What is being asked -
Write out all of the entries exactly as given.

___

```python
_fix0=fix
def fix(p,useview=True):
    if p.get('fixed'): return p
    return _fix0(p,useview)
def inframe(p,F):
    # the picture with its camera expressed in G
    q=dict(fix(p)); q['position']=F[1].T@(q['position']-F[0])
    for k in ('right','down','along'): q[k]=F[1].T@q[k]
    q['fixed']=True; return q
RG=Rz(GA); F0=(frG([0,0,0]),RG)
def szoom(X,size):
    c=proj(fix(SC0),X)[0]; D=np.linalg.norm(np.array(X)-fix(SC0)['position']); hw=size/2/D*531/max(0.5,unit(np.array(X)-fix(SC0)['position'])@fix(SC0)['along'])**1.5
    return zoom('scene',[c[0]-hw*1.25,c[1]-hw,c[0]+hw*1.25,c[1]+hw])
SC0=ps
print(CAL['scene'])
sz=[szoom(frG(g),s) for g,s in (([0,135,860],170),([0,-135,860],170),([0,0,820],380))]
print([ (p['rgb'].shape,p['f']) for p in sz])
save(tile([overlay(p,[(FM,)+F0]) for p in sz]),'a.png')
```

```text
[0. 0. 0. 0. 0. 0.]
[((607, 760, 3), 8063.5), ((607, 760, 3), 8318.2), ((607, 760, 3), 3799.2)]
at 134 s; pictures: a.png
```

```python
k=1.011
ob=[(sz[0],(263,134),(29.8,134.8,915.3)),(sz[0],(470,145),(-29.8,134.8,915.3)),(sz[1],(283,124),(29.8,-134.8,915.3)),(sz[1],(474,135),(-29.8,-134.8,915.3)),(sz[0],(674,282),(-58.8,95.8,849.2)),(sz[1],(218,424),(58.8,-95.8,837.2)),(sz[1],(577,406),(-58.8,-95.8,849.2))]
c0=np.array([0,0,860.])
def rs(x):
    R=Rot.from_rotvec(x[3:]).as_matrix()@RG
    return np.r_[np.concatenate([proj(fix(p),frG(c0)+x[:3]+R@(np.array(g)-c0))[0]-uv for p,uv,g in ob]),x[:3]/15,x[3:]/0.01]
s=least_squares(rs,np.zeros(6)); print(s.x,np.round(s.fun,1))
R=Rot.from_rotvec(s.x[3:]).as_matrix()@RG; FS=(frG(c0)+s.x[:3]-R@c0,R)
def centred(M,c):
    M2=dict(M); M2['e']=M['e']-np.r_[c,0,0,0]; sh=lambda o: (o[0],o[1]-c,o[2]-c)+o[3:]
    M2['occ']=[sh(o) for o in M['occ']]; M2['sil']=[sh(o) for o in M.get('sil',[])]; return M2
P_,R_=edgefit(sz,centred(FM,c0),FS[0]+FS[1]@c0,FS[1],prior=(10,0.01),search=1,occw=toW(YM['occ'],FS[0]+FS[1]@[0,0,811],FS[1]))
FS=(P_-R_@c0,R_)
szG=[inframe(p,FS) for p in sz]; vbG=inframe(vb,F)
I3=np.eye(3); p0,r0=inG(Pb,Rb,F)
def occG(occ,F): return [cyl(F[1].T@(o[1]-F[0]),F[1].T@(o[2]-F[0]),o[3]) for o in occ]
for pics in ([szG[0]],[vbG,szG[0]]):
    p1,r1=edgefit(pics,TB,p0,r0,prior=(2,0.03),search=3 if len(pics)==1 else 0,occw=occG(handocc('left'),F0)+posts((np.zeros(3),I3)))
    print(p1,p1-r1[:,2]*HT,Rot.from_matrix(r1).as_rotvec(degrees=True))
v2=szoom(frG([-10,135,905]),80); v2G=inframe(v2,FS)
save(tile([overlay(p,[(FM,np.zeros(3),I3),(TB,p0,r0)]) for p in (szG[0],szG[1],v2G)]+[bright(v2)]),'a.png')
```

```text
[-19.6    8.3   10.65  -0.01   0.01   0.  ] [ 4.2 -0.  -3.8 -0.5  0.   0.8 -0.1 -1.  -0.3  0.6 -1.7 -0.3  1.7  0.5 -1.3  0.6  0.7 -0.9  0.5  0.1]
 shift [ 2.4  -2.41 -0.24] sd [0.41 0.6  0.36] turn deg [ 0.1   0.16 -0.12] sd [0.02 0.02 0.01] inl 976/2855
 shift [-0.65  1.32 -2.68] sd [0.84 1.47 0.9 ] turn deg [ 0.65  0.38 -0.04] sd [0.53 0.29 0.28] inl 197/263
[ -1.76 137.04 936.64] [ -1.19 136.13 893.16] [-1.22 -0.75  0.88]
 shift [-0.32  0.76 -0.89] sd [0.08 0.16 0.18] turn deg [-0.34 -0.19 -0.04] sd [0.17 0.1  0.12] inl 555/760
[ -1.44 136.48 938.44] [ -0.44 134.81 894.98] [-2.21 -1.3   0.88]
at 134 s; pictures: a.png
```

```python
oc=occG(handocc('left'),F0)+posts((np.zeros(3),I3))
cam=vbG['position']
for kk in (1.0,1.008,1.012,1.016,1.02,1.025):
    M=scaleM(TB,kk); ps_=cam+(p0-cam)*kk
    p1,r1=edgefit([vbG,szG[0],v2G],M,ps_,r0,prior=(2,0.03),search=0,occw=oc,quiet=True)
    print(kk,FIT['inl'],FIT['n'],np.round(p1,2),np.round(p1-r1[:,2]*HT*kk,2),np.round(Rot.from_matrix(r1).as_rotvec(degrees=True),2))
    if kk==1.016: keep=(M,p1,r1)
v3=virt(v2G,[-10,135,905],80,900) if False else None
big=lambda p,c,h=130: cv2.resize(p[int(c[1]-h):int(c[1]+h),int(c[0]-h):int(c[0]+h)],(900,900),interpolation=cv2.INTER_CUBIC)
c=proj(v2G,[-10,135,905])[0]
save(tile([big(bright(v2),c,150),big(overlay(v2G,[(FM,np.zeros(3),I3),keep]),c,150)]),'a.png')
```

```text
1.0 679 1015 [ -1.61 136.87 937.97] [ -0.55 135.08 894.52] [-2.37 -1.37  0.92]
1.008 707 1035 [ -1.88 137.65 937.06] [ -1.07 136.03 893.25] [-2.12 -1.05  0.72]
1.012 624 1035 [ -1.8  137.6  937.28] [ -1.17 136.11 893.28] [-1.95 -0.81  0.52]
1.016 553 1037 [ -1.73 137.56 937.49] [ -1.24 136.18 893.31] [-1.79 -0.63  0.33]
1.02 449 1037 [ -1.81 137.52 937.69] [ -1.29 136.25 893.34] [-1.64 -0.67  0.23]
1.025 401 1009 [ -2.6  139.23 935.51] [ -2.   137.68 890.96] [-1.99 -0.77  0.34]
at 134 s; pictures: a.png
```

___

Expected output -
```python
_fix0=fix
def fix(p,useview=True):
    if p.get('fixed'): return p
    return _fix0(p,useview)
def inframe(p,F):
    # the picture with its camera expressed in G
    q=dict(fix(p)); q['position']=F[1].T@(q['position']-F[0])
    for k in ('right','down','along'): q[k]=F[1].T@q[k]
    q['fixed']=True; return q
RG=Rz(GA); F0=(frG([0,0,0]),RG)
def szoom(X,size):
    c=proj(fix(SC0),X)[0]; D=np.linalg.norm(np.array(X)-fix(SC0)['position']); hw=size/2/D*531/max(0.5,unit(np.array(X)-fix(SC0)['position'])@fix(SC0)['along'])**1.5
    return zoom('scene',[c[0]-hw*1.25,c[1]-hw,c[0]+hw*1.25,c[1]+hw])
SC0=ps
print(CAL['scene'])
sz=[szoom(frG(g),s) for g,s in (([0,135,860],170),([0,-135,860],170),([0,0,820],380))]
print([ (p['rgb'].shape,p['f']) for p in sz])
save(tile([overlay(p,[(FM,)+F0]) for p in sz]),'a.png')
```

```text
[0. 0. 0. 0. 0. 0.]
[((607, 760, 3), 8063.5), ((607, 760, 3), 8318.2), ((607, 760, 3), 3799.2)]
at 134 s; pictures: a.png
```

```python
k=1.011
ob=[(sz[0],(263,134),(29.8,134.8,915.3)),(sz[0],(470,145),(-29.8,134.8,915.3)),(sz[1],(283,124),(29.8,-134.8,915.3)),(sz[1],(474,135),(-29.8,-134.8,915.3)),(sz[0],(674,282),(-58.8,95.8,849.2)),(sz[1],(218,424),(58.8,-95.8,837.2)),(sz[1],(577,406),(-58.8,-95.8,849.2))]
c0=np.array([0,0,860.])
def rs(x):
    R=Rot.from_rotvec(x[3:]).as_matrix()@RG
    return np.r_[np.concatenate([proj(fix(p),frG(c0)+x[:3]+R@(np.array(g)-c0))[0]-uv for p,uv,g in ob]),x[:3]/15,x[3:]/0.01]
s=least_squares(rs,np.zeros(6)); print(s.x,np.round(s.fun,1))
R=Rot.from_rotvec(s.x[3:]).as_matrix()@RG; FS=(frG(c0)+s.x[:3]-R@c0,R)
def centred(M,c):
    M2=dict(M); M2['e']=M['e']-np.r_[c,0,0,0]; sh=lambda o: (o[0],o[1]-c,o[2]-c)+o[3:]
    M2['occ']=[sh(o) for o in M['occ']]; M2['sil']=[sh(o) for o in M.get('sil',[])]; return M2
P_,R_=edgefit(sz,centred(FM,c0),FS[0]+FS[1]@c0,FS[1],prior=(10,0.01),search=1,occw=toW(YM['occ'],FS[0]+FS[1]@[0,0,811],FS[1]))
FS=(P_-R_@c0,R_)
szG=[inframe(p,FS) for p in sz]; vbG=inframe(vb,F)
I3=np.eye(3); p0,r0=inG(Pb,Rb,F)
def occG(occ,F): return [cyl(F[1].T@(o[1]-F[0]),F[1].T@(o[2]-F[0]),o[3]) for o in occ]
for pics in ([szG[0]],[vbG,szG[0]]):
    p1,r1=edgefit(pics,TB,p0,r0,prior=(2,0.03),search=3 if len(pics)==1 else 0,occw=occG(handocc('left'),F0)+posts((np.zeros(3),I3)))
    print(p1,p1-r1[:,2]*HT,Rot.from_matrix(r1).as_rotvec(degrees=True))
v2=szoom(frG([-10,135,905]),80); v2G=inframe(v2,FS)
save(tile([overlay(p,[(FM,np.zeros(3),I3),(TB,p0,r0)]) for p in (szG[0],szG[1],v2G)]+[bright(v2)]),'a.png')
```

```text
[-19.6    8.3   10.65  -0.01   0.01   0.  ] [ 4.2 -0.  -3.8 -0.5  0.   0.8 -0.1 -1.  -0.3  0.6 -1.7 -0.3  1.7  0.5 -1.3  0.6  0.7 -0.9  0.5  0.1]
 shift [ 2.4  -2.41 -0.24] sd [0.41 0.6  0.36] turn deg [ 0.1   0.16 -0.12] sd [0.02 0.02 0.01] inl 976/2855
 shift [-0.65  1.32 -2.68] sd [0.84 1.47 0.9 ] turn deg [ 0.65  0.38 -0.04] sd [0.53 0.29 0.28] inl 197/263
[ -1.76 137.04 936.64] [ -1.19 136.13 893.16] [-1.22 -0.75  0.88]
 shift [-0.32  0.76 -0.89] sd [0.08 0.16 0.18] turn deg [-0.34 -0.19 -0.04] sd [0.17 0.1  0.12] inl 555/760
[ -1.44 136.48 938.44] [ -0.44 134.81 894.98] [-2.21 -1.3   0.88]
at 134 s; pictures: a.png
```

```python
oc=occG(handocc('left'),F0)+posts((np.zeros(3),I3))
cam=vbG['position']
for kk in (1.0,1.008,1.012,1.016,1.02,1.025):
    M=scaleM(TB,kk); ps_=cam+(p0-cam)*kk
    p1,r1=edgefit([vbG,szG[0],v2G],M,ps_,r0,prior=(2,0.03),search=0,occw=oc,quiet=True)
    print(kk,FIT['inl'],FIT['n'],np.round(p1,2),np.round(p1-r1[:,2]*HT*kk,2),np.round(Rot.from_matrix(r1).as_rotvec(degrees=True),2))
    if kk==1.016: keep=(M,p1,r1)
v3=virt(v2G,[-10,135,905],80,900) if False else None
big=lambda p,c,h=130: cv2.resize(p[int(c[1]-h):int(c[1]+h),int(c[0]-h):int(c[0]+h)],(900,900),interpolation=cv2.INTER_CUBIC)
c=proj(v2G,[-10,135,905])[0]
save(tile([big(bright(v2),c,150),big(overlay(v2G,[(FM,np.zeros(3),I3),keep]),c,150)]),'a.png')
```

```text
1.0 679 1015 [ -1.61 136.87 937.97] [ -0.55 135.08 894.52] [-2.37 -1.37  0.92]
1.008 707 1035 [ -1.88 137.65 937.06] [ -1.07 136.03 893.25] [-2.12 -1.05  0.72]
1.012 624 1035 [ -1.8  137.6  937.28] [ -1.17 136.11 893.28] [-1.95 -0.81  0.52]
1.016 553 1037 [ -1.73 137.56 937.49] [ -1.24 136.18 893.31] [-1.79 -0.63  0.33]
1.02 449 1037 [ -1.81 137.52 937.69] [ -1.29 136.25 893.34] [-1.64 -0.67  0.23]
1.025 401 1009 [ -2.6  139.23 935.51] [ -2.   137.68 890.96] [-1.99 -0.77  0.34]
at 134 s; pictures: a.png
```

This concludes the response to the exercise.